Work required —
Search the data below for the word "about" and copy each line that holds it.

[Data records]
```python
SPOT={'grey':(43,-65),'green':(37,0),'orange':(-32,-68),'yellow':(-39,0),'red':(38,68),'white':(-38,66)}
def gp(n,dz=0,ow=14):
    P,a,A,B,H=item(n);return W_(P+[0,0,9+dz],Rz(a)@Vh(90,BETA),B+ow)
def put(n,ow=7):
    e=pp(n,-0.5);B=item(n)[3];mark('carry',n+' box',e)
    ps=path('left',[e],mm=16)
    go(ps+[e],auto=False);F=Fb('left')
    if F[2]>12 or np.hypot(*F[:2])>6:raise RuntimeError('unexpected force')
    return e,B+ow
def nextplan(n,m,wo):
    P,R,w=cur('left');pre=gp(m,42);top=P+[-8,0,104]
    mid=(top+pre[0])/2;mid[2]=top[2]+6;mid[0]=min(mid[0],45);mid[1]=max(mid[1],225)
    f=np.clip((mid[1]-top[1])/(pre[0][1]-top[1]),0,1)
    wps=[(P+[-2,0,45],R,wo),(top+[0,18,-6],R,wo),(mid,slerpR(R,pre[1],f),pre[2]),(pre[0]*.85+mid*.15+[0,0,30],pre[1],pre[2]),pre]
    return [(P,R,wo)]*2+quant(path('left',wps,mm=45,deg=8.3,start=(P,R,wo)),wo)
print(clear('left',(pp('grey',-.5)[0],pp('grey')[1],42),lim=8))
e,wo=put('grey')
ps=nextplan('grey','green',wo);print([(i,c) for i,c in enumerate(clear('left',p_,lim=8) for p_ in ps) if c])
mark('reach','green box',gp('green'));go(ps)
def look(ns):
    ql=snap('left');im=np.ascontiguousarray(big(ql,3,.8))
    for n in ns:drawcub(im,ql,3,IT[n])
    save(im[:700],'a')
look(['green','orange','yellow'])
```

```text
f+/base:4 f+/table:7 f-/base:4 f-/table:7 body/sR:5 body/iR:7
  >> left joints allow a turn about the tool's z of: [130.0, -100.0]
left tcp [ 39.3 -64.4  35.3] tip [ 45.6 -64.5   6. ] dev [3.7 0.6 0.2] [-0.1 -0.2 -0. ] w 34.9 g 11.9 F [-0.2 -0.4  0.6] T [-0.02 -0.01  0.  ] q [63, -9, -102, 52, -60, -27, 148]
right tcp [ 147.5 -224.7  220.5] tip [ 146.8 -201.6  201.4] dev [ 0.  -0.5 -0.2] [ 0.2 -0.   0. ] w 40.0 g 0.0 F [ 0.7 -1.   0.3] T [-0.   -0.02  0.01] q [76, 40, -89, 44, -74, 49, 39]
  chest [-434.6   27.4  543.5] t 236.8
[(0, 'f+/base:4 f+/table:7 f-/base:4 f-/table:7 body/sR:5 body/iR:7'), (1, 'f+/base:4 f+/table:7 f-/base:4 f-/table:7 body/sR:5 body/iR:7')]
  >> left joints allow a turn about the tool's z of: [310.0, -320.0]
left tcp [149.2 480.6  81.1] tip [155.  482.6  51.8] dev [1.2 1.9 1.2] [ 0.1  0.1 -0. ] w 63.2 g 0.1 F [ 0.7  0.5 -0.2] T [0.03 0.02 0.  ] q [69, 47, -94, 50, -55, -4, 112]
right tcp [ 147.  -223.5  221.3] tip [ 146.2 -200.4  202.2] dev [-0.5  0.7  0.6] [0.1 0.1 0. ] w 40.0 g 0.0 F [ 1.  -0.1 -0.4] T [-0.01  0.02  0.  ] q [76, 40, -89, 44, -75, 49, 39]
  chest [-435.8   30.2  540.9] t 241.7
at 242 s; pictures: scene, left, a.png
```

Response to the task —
  >> left joints allow a turn about the tool's z of: [130.0, -100.0]
  >> left joints allow a turn about the tool's z of: [310.0, -320.0]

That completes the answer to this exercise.